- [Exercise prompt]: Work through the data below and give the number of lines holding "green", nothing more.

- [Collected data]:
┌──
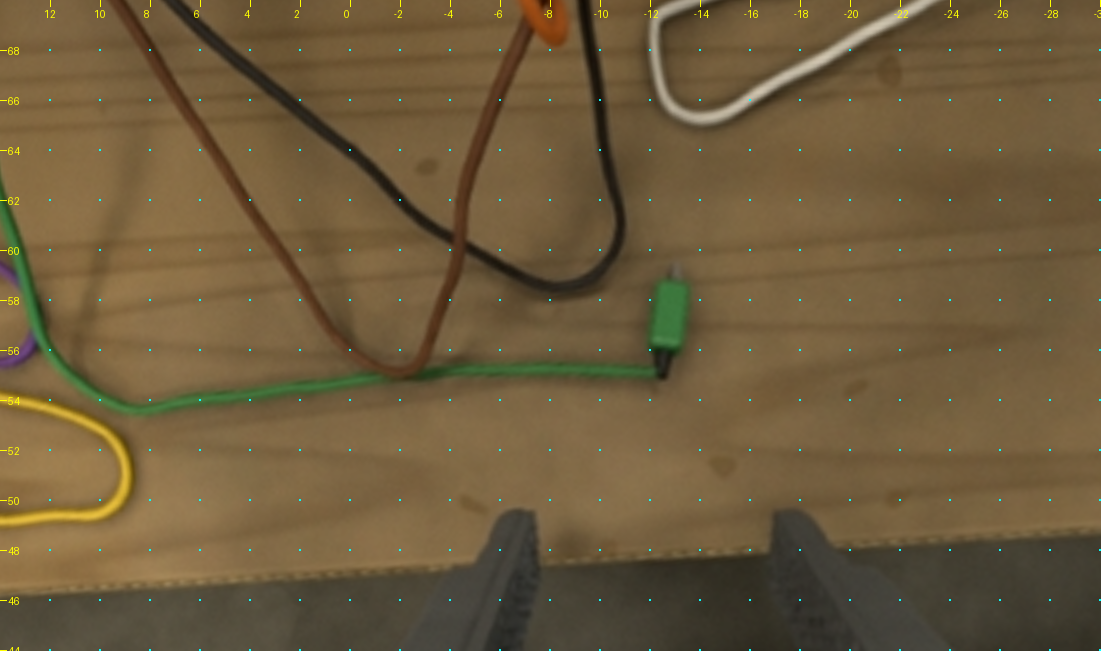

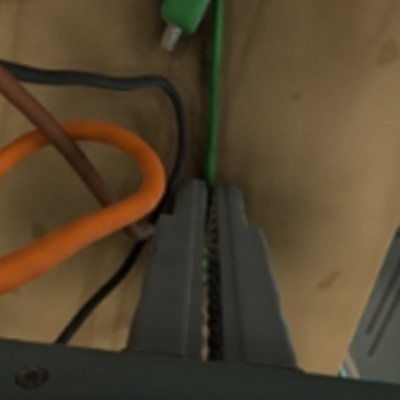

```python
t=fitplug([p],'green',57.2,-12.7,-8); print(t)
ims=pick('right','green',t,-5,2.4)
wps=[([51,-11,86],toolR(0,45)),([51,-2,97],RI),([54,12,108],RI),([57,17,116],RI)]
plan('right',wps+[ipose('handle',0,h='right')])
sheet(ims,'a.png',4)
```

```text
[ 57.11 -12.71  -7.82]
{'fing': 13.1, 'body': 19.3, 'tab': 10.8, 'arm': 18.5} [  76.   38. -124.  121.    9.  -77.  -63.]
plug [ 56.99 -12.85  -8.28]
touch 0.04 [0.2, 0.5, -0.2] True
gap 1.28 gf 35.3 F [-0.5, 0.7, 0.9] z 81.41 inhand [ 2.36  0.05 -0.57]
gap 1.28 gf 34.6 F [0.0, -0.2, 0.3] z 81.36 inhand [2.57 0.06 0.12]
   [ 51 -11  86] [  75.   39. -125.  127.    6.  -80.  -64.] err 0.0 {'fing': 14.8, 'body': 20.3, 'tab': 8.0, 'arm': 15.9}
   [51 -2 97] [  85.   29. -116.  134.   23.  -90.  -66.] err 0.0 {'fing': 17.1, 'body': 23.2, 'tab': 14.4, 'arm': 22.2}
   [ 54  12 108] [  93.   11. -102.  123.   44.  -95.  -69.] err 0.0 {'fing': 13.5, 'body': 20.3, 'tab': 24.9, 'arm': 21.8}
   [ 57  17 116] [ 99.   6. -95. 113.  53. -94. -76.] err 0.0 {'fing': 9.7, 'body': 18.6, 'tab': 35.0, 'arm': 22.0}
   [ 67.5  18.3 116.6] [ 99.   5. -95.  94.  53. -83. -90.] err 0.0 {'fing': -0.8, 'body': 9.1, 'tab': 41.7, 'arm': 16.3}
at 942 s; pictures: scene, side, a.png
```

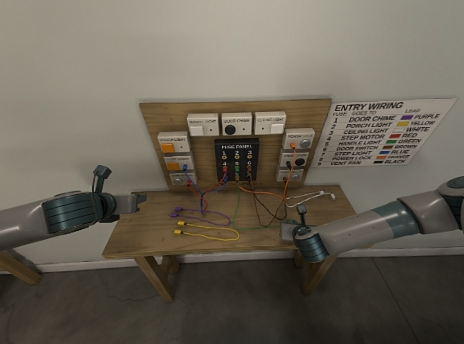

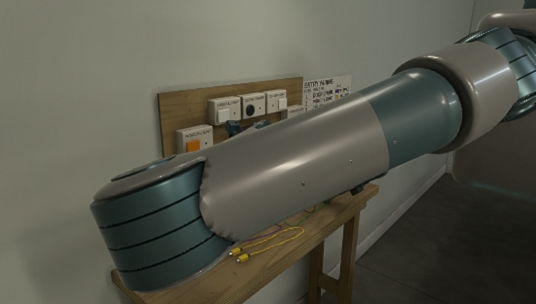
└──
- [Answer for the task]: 2